PRESIDENTE EM MAUS LENÇÓIS
*Conto da coluna "Enredo do meu samba" publicada no blog Ouro de Tolo em 27/4/2013
Confesso
que me comovi com a história do casal. Depois que Manolo me relatou fiquei
olhando a foto e comentei “é..até que é possível ser feliz no amor”. Manolo me
respondeu “Claro que dá. Não só no amor, mas em tudo”.
Pensando
naquelas palavras e na história contada vi a hora e que estava tarde. Desci e
chamei meu pai para ir embora. Nos despedimos de Benito, Tobias e Carlinhos e
deixei meu pai em casa.
Chegando
em casa abri uma cerveja, liguei a televisão e fiquei pensando em Alzair e
Leila. Pensando se era possível realmente alguém ser feliz no amor e se
reencontrar tantos anos depois. Pensei se minha história com Bia poderia ser
assim.
Bebi mais
um gole de cerveja, fiquei olhando para a televisão, pensei e arrumei coragem.

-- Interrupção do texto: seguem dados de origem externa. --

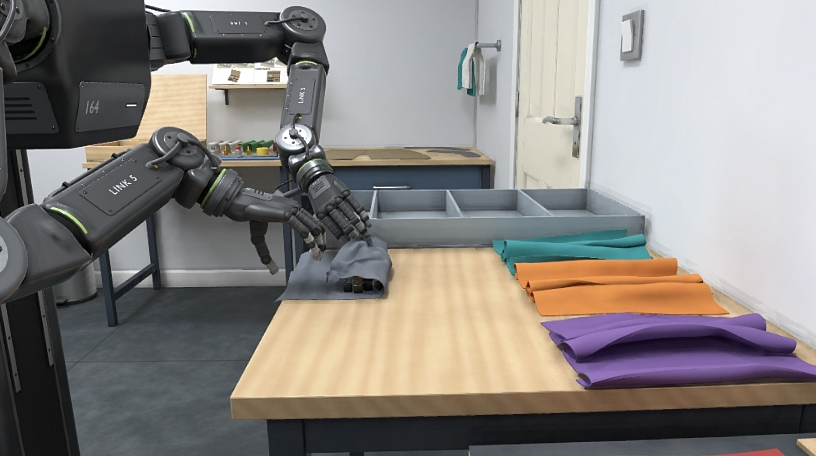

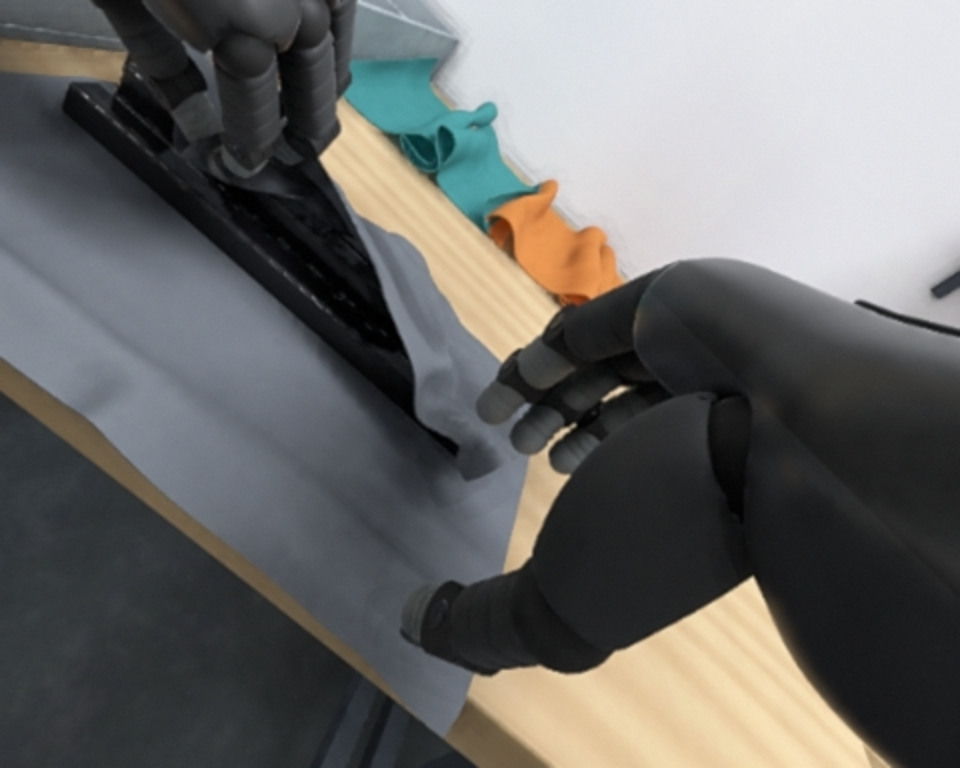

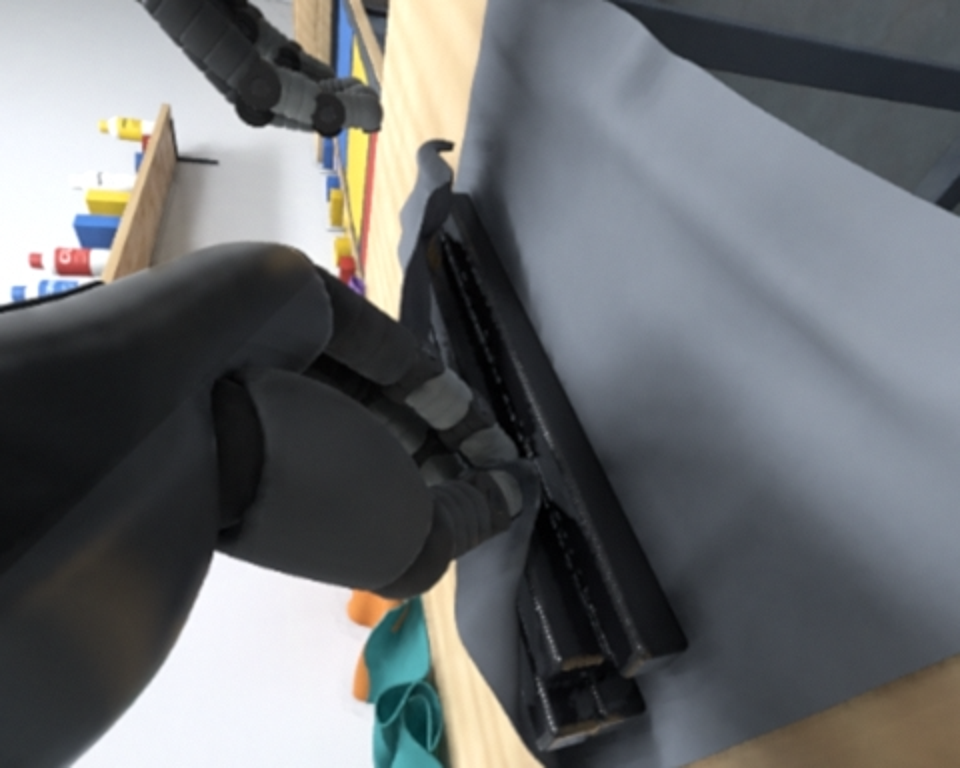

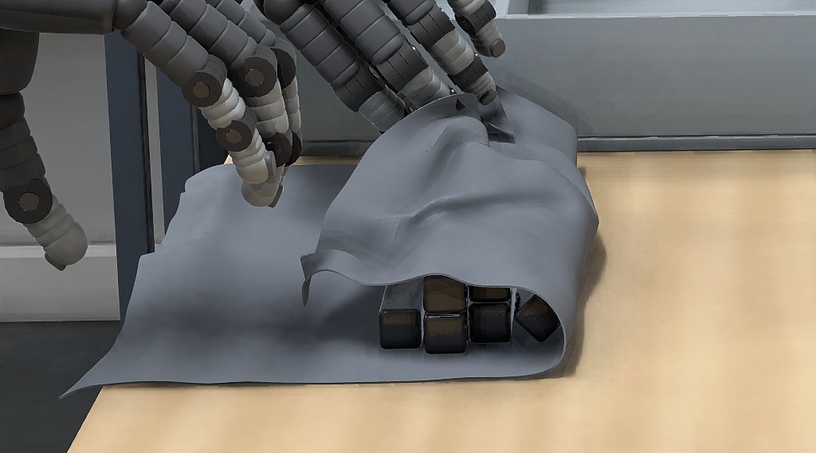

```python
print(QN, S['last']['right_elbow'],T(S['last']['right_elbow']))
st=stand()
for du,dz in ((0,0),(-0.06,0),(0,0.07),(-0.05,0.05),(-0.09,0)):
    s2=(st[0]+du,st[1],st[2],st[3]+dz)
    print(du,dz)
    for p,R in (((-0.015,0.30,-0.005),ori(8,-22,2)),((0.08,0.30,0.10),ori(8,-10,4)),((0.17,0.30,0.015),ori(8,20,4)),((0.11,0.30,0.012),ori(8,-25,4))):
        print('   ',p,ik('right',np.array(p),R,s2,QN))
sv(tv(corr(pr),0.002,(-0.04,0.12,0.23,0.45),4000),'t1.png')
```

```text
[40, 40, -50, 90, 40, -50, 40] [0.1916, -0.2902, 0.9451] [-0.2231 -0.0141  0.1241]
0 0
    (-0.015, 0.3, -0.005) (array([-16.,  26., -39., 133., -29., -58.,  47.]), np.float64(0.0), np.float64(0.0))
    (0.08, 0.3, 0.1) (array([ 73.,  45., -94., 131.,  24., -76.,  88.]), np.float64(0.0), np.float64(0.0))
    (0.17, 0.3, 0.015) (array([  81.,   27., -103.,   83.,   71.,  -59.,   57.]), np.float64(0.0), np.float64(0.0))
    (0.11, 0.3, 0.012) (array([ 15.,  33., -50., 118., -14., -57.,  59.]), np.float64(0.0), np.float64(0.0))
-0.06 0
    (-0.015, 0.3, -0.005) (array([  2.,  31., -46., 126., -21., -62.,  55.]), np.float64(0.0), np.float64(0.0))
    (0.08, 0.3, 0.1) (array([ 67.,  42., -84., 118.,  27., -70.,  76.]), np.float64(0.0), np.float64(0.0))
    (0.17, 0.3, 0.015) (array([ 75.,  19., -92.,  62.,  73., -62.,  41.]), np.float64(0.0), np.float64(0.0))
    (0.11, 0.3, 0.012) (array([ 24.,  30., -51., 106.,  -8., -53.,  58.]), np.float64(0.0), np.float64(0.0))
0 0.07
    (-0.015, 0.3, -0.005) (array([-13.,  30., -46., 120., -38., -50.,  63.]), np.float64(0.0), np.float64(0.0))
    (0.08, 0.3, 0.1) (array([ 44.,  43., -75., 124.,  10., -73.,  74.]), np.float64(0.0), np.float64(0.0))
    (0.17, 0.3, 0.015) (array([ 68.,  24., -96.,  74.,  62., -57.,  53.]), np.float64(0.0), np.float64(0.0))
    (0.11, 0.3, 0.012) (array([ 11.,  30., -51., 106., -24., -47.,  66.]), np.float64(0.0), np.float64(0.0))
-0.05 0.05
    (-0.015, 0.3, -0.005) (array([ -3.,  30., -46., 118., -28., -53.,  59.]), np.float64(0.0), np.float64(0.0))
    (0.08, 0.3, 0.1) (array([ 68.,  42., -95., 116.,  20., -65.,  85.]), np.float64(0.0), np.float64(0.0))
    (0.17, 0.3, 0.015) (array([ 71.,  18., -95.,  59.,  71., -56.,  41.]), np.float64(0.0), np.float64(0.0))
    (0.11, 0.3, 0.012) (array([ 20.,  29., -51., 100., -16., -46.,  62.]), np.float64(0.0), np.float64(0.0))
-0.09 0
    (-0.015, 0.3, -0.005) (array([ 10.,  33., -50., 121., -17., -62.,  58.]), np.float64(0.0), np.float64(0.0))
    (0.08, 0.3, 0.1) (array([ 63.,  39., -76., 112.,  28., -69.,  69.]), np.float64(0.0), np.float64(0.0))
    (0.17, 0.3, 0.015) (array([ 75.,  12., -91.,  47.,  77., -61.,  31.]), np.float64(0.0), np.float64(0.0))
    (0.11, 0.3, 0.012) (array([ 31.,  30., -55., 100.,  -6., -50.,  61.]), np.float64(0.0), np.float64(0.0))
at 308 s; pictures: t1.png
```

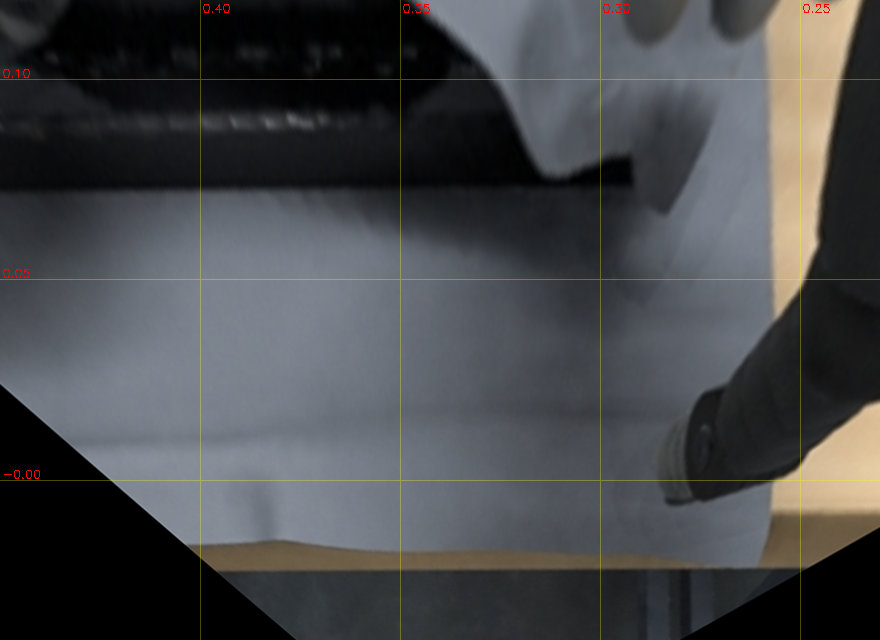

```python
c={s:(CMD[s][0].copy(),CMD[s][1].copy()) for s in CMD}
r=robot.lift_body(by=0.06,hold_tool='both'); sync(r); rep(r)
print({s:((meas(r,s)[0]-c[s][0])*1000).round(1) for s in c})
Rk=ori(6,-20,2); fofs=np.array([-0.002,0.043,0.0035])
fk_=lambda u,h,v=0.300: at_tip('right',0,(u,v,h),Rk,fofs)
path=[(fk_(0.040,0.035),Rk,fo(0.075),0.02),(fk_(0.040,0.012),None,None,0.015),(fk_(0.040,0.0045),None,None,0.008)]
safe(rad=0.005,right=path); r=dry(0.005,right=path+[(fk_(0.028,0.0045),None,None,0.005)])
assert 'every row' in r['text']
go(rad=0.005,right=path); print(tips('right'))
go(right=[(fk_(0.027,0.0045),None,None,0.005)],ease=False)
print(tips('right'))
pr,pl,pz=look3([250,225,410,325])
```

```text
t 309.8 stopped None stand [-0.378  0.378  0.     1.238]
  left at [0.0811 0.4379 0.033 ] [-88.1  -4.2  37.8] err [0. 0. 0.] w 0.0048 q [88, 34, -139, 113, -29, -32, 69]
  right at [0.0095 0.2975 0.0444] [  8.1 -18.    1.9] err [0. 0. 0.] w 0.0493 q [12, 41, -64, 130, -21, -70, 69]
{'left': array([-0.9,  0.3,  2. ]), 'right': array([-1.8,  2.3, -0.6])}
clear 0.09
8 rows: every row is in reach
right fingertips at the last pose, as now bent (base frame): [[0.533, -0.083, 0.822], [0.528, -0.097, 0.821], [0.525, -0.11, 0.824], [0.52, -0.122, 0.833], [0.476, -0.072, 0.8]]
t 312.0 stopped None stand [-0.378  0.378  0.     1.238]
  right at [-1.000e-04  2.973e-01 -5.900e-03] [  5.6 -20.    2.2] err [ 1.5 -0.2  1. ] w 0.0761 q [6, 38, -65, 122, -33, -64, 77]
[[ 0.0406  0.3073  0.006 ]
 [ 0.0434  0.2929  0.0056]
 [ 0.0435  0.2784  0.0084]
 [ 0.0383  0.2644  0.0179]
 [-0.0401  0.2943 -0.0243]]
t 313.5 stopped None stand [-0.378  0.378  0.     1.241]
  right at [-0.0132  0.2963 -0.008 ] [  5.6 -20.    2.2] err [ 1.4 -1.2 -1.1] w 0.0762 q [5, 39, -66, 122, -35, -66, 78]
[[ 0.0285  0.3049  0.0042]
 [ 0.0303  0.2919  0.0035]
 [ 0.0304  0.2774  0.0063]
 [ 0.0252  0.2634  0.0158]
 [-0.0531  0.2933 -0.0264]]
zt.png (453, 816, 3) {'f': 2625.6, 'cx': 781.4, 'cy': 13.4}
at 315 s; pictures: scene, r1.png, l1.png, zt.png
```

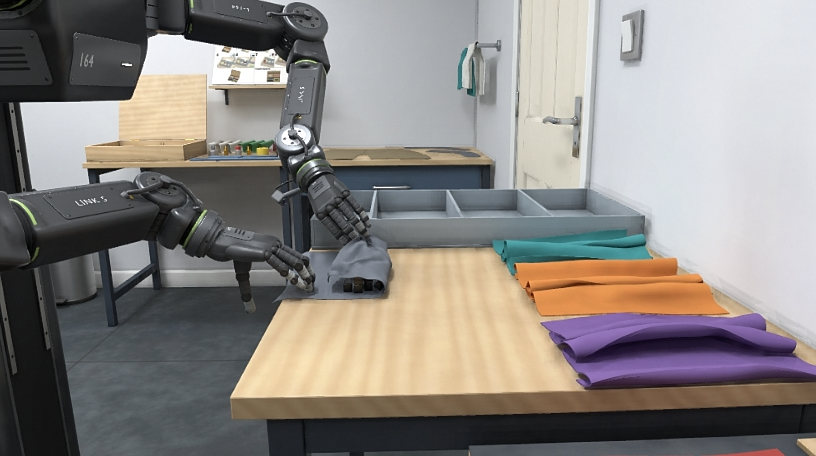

Peguei o celular para ligar pra Bia.
Sentia
falta de minha família perto de mim. Dela e de Julia. Lembrava os bons momentos
em casa, as refeições, os três abraçados vendo televisão ou contando como foi o
dia de cada um. As brigas acabaram nos afastando e levando à separação, mas o
coração estava perto.
E agora
eu estava perdendo minha família para um “Zé”.
Tenso
telefonei e depois de alguns segundos ela atendeu. Balbuciei um “oi” e ela
perguntou se tinha acontecido algo, se eu liguei pra dizer que atrasaria a
pensão de novo. Respondi que não, conseguira pagar minhas dívidas e daria pra
pagar em dia.
Bia
suspirou aliviada e perguntei se estava tudo bem. Ela respondeu que sim, nossa
filha tinha ido dormir, mas chamaria se eu quisesse. Falei que não precisava e
perguntei se ela estava bem.
Bia
estranhou a pergunta e respondeu que sim, estava bem. Emendou perguntando o que
eu queria com aquele papo, se eu estava dando rodeios para não ir a reunião de
pais no dia seguinte. Perguntei que reunião de pais era aquela e Bia irritada
falou “Não disse? Irresponsável demais. Contei faz tempo que amanhã tem reunião
na escola da Julia”.
Botei a
mão na testa e soltei um “é mesmo” que irritou mais ainda minha ex que contou
que precisava desligar e assim nossa conversa se encerrou.
Falei
sozinho “pelo menos me chamou e não o Zé. Pegaria mal a Julia ir ao colégio com
duas mamães”. Nisso voltei a prestar atenção na tv e passava noticiário.
O
noticiário falava da prisão do ex-presidente da Acadêmicos de Gericinó, o
Rabiola, acusado de receptação. O homem foi encontrado com um caminhão de
salmão que ninguém sabia a procedência.
A polícia
levava o Rabiola com a imprensa tentando entrevistá-lo e tirar suas fotos
enquanto o homem passava com a cabeça baixa. Eu olhei bem e falei “acho que
conheço esse caboclo”.
Ao
comentar meu telefone toca. Era meu pai perguntando se estava vendo o
noticiário. Respondi que sim e ele me lembrou de onde lhe conhecia. Antes de
ser presidente da Acadêmicos de Gericinó ele foi diretor de bateria da Lins
Imperial na época que a gente
frequentava a escola.
Respondi
“é mesmo” e meu pai perguntou se eu queria ouvir uma história boa sobre ele.
Preparei o celular pra gravar e pedi pro meu velho “mandar ver”.
Rabiola
não chegara a ser mestre de bateria, mas era um diretor de respeito. Rodou por
escolas como Lins Imperial, Paraíso do Tuiuti e Flor da Mina do Andaraí.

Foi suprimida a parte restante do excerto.